Мужчина получает удовольствие, женщина — платит по счетам за это удовольствие…

Кто же здесь, пардон, куртизанка?!

«Г-жа Дюма обречена семь месяцев лежать в постели, — писал Дюма-фис „своей дорогой матушке“, — если она действительно хочет произвести на свет нового Александра — потребность в нем ощутима, несмотря на то, что первые двое еще в расцвете сил и в зените славы… Да! Натворил я здесь дел!»

Так как доктор Девилье прописал Надин пребывание на свежем воздухе, Дюма попросил у своего старого друга Левена разрешения занять его дом в Марли и поместил там свою больную супругу.
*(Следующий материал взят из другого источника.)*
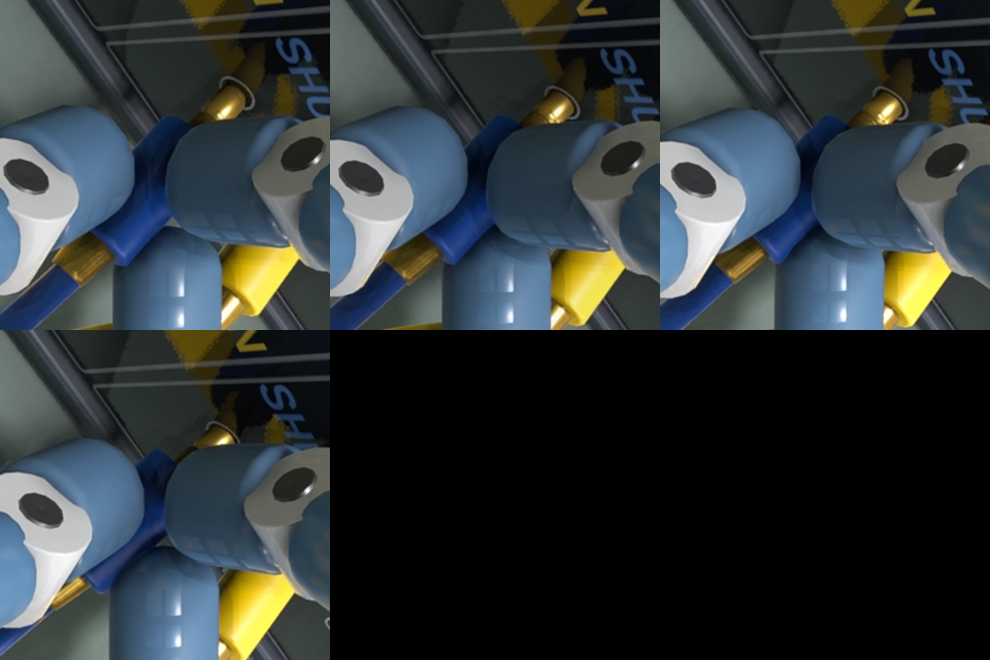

«Сын» писал «матушке»: «Малыш изо всех сил стучится в дверь этого света. Сразу видно — он еще не знает, чем это пахнет! Г-жа Дюма все толстеет…»

Как это мило, правда? Словно две сплетницы на скамейке…

6 февраля 1866 года у Надин приключились преждевременные роды, она ужасно настрадалась, однако ребенок остался жив. Все были счастливы и как-то даже не обратили особого внимания на то, что на свет народился не petit-fils, а petite-fille, не внук, а внучка. Ее назвали Жанниной.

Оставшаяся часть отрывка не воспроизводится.